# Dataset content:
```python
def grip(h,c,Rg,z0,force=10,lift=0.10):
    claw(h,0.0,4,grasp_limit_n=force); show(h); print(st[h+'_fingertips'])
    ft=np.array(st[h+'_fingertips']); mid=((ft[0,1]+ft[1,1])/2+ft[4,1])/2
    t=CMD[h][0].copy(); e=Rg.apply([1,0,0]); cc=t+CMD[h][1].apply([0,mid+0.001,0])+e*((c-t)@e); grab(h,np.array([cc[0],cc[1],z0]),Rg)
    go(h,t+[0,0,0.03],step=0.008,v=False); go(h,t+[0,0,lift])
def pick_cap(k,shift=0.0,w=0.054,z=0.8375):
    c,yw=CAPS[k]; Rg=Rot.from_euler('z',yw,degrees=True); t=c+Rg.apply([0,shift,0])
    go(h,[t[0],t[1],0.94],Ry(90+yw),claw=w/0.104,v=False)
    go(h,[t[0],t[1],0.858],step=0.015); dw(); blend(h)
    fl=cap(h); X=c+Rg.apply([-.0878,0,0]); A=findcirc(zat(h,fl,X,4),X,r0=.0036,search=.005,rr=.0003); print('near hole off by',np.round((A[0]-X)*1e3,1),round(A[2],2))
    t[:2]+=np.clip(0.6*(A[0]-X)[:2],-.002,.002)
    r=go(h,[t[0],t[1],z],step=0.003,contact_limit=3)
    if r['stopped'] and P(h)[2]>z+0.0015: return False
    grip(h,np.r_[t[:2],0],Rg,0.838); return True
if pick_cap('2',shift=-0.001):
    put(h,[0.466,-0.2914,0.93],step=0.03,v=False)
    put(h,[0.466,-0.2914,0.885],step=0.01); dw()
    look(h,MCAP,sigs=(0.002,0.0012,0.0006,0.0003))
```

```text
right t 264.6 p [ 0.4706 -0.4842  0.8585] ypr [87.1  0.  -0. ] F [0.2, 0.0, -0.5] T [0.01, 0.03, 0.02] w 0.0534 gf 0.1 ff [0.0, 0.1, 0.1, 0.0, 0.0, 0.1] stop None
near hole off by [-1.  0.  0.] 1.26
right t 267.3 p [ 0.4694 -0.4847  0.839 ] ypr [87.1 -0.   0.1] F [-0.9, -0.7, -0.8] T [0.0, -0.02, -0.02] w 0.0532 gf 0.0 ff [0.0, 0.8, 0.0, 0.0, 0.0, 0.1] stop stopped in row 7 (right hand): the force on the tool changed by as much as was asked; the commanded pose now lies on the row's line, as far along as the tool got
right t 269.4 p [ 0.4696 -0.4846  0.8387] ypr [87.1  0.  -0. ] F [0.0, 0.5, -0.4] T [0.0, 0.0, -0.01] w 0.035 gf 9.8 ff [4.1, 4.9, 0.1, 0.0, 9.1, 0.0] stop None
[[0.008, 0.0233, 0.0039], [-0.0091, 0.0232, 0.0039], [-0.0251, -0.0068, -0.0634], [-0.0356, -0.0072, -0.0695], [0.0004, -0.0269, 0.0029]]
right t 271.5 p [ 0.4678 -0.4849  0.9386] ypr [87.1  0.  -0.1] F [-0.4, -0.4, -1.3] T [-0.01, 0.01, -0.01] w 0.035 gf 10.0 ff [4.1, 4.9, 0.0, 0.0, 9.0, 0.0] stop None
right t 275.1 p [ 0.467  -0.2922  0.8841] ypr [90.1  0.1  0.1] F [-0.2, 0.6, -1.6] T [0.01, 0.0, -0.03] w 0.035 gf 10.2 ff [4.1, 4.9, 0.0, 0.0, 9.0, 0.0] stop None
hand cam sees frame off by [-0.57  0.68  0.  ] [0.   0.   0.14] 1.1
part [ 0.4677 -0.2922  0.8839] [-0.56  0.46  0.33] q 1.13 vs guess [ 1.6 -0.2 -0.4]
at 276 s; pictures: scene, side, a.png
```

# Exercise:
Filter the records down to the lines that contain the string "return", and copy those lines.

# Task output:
    if r['stopped'] and P(h)[2]>z+0.0015: return False
    grip(h,np.r_[t[:2],0],Rg,0.838); return True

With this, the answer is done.